The series so far has been tight enough to invite scrutiny and open enough to invite tinkering. England won the opener, New Zealand replied with authority at the Basin Reserve-style conditions they hunt for, and the third Test returns the tour to a surface that traditionally rewards seamers who can extract lateral movement without over-pitching. The Black Caps arrive with a bowling unit that has spent two years learning to be patient on English decks; England arrive with a top order that has spent two years learning to be patient with itself.

A series that is asking different questions of each side

For England, the live question is tempo. The Bazball experiment has, by the time of Burnton’s preview, hardened into a more measured rhythm — not because the philosophy has been abandoned, but because the personnel available to express it have changed. The Guardian’s live report, updated throughout the day, tracks the choices made at the toss and the shape of the morning session. Those choices will be the early evidence on whether the hosts intend to dictate, or to absorb and counter-punch.

For New Zealand, the question is endurance.

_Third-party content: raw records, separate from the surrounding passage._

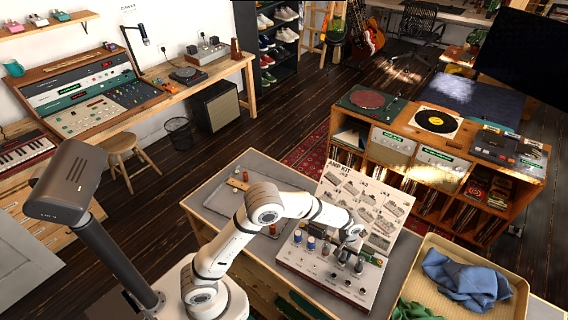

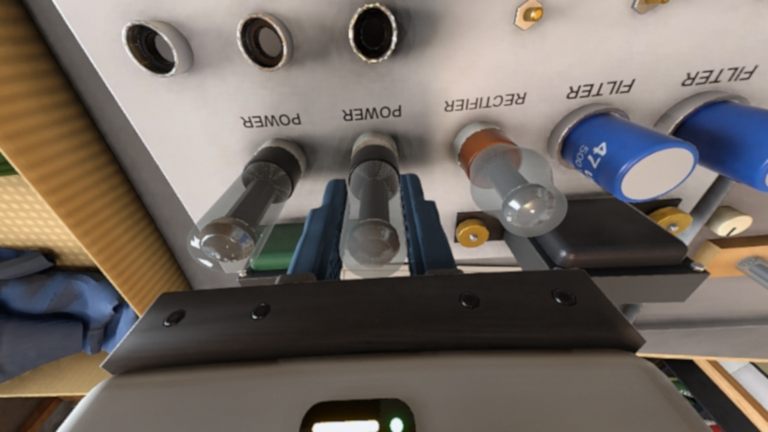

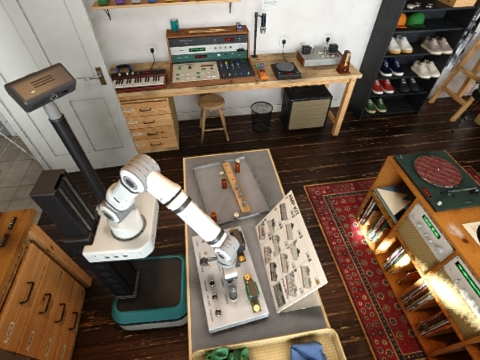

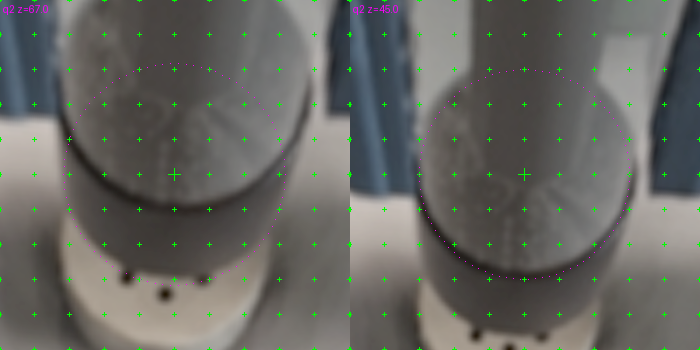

Their seam attack has, on tour, demonstrated a willingness to build pressure across long spells, a pattern familiar from their home conditions. Whether that discipline survives a Nottingham surface that can flatten after lunch is the structural test of the morning. The Kiwis have not won a Test series in England in over two decades; the framing in New Zealand’s own preview coverage is less about the drought and more about the credibility of the path they are on.

The Basil d’Oliveira Trophy, and what its name carries

The fixture is being played for the Basil d’Oliveira Trophy, a relatively young piece of silverware introduced for the 2024 England–New Zealand series and named for the South African all-rounder whose selection for the 1968 tour of South Africa — and the resulting cancellation by the apartheid regime — became one of cricket’s most cited cases of sport colliding with politics. The trophy itself is small in stature; the weight of its name is not.

The naming matters because it places the contest inside a longer argument about what Test cricket is for. England’s cricketing establishment, in awarding the trophy, made a deliberate choice to attach a contemporary series to a story about exile, inclusion, and the moral cost of selection. That choice is uncontroversial in English cricket writing; it is, however, worth naming plainly for readers who follow the game only intermittently. The cricket being played on the outfield is, as ever, the centre of the day; the framing around it is part of the story.

What the wire did not say

The available wire coverage is limited to the Guardian’s live blog and Burnton’s preview. There is no published team-sheet in the source material beyond the standard pre-play framing; toss and playing XIs are not yet on the record as of the morning update. This article does not speculate on selection, and the line-up discussion above is restricted to the structural shape of the question rather than named personnel.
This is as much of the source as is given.